The Booklover’s Rating: ♥ ♥ ♥ ♥
Let’s start with the outside of this book — the cover is enticing and the title is subtle and wonderfully descriptive. The whole package makes you wonder what is inside. The book is written in five sections spanning several decades from the late twentieth century to the mid-twenty-first century. Each section is written from the point of view of different characters. The story begins with teenaged Holly Sykes, the protagonist of the novel, finding her boyfriend in bed with her best friend. Holly makes an appearance in each section in the middle of the book with the last section also told from her point of view.
David Mitchell is a superb storyteller and can take the reader to the scene like no other writer.
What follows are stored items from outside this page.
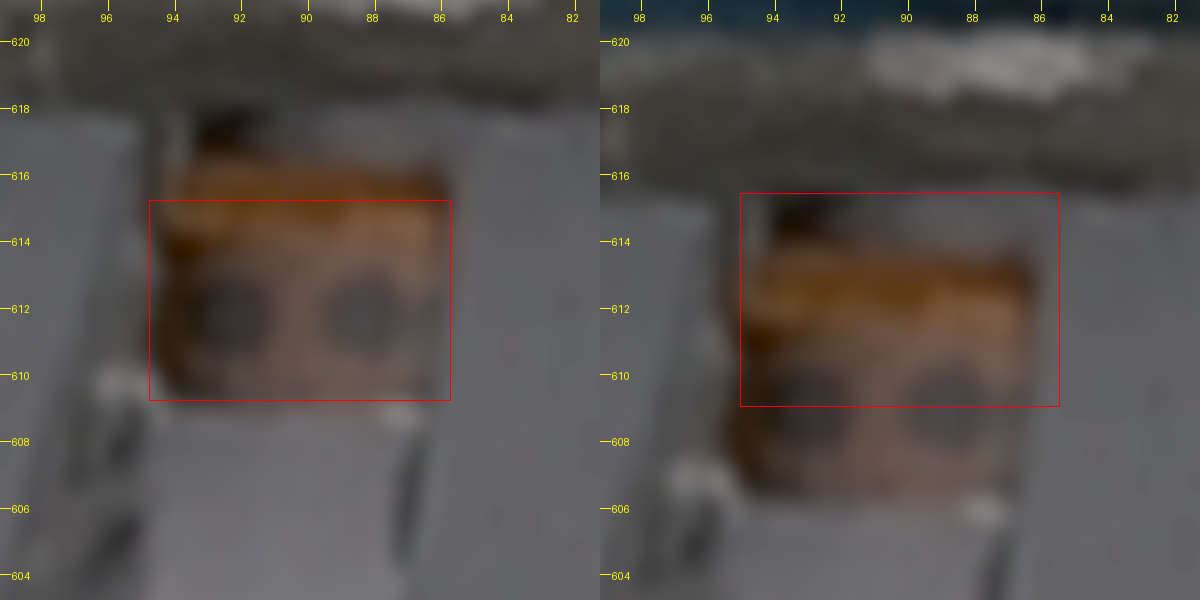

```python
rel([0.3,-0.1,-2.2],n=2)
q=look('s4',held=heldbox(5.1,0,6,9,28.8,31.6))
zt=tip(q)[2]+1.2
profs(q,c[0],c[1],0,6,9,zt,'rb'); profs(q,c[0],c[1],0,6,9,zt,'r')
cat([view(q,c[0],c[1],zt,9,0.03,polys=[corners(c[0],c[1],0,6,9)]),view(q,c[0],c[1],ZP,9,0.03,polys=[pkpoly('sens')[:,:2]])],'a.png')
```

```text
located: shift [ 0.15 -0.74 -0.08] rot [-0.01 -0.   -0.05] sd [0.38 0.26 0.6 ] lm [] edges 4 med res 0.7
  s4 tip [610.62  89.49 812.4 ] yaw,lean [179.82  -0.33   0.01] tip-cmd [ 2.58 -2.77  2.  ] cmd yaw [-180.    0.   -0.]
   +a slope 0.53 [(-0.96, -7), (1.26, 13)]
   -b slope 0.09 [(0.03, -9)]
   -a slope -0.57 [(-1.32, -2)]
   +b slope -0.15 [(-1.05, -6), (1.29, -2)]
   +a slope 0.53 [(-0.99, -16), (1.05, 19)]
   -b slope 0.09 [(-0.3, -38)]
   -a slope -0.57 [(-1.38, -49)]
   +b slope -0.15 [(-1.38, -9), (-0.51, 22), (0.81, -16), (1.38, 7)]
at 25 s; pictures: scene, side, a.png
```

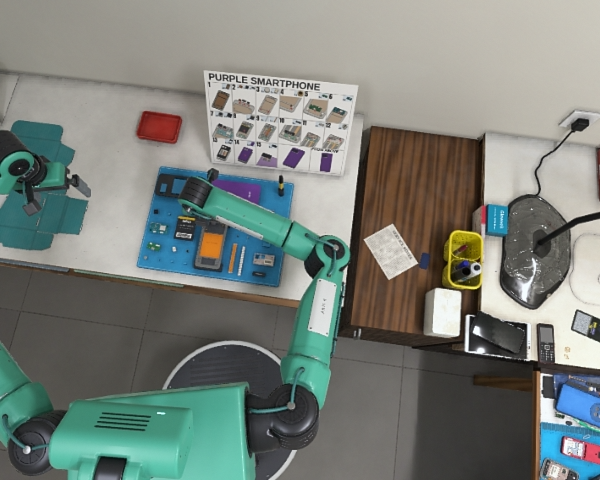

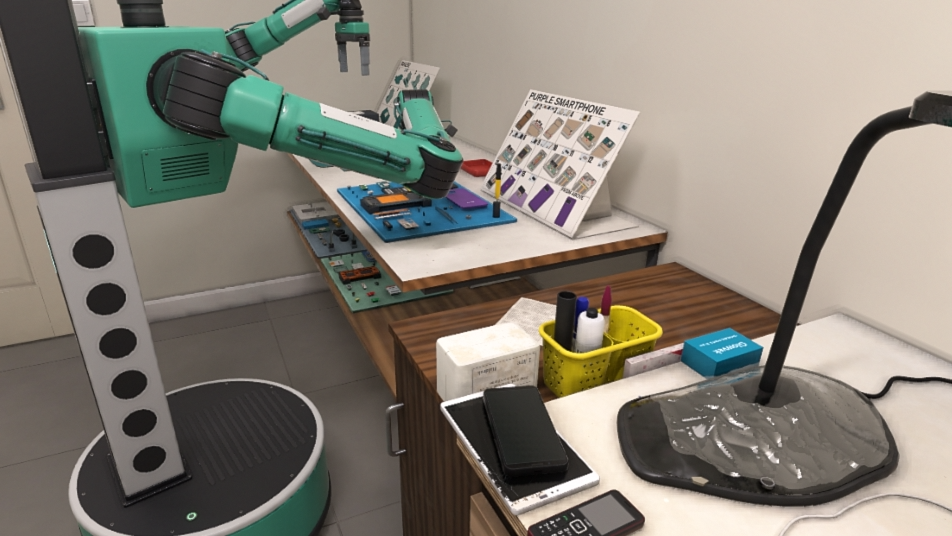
This is especially exciting and interesting for the reader when Mitchell invents a post-apocalytic world as in the final section of The Bone Clocks or in Cloud Atlas or when Mitchell invents a place that exists only in his imagination and then takes the reader there. His descriptions are vivid and detailed.
The Bone Clocks is not my favorite Mitchell novel. That position is still held by Cloud Atlas. Although The Bone Clocks is probably the best book I’ve read thus far in 2014, The Thousand Autumns of Jacob de Zoet and The Bone Clocks are tied for second place in my personal ranking of David Mitchell novels.
My only gripe about The Bone Clocks is Mitchell’s propensity for sharing his personal viewpoints through his novel. (Note: Mitchell was named one of the 100 most influential people in the world by TIME magazine in 2007.) For example, the reader can surely glean his feelings about religion from the last section. Or can they? Does Holly consider the horologists gods when she says a prayer asking for salvation for her two charges? Is her prayer answered? You can decide when you read The Bone Clocks. It is worth your time and your effort at over 600 pages.
Book Details: Published by Random House (September 4, 2014), 640 pages.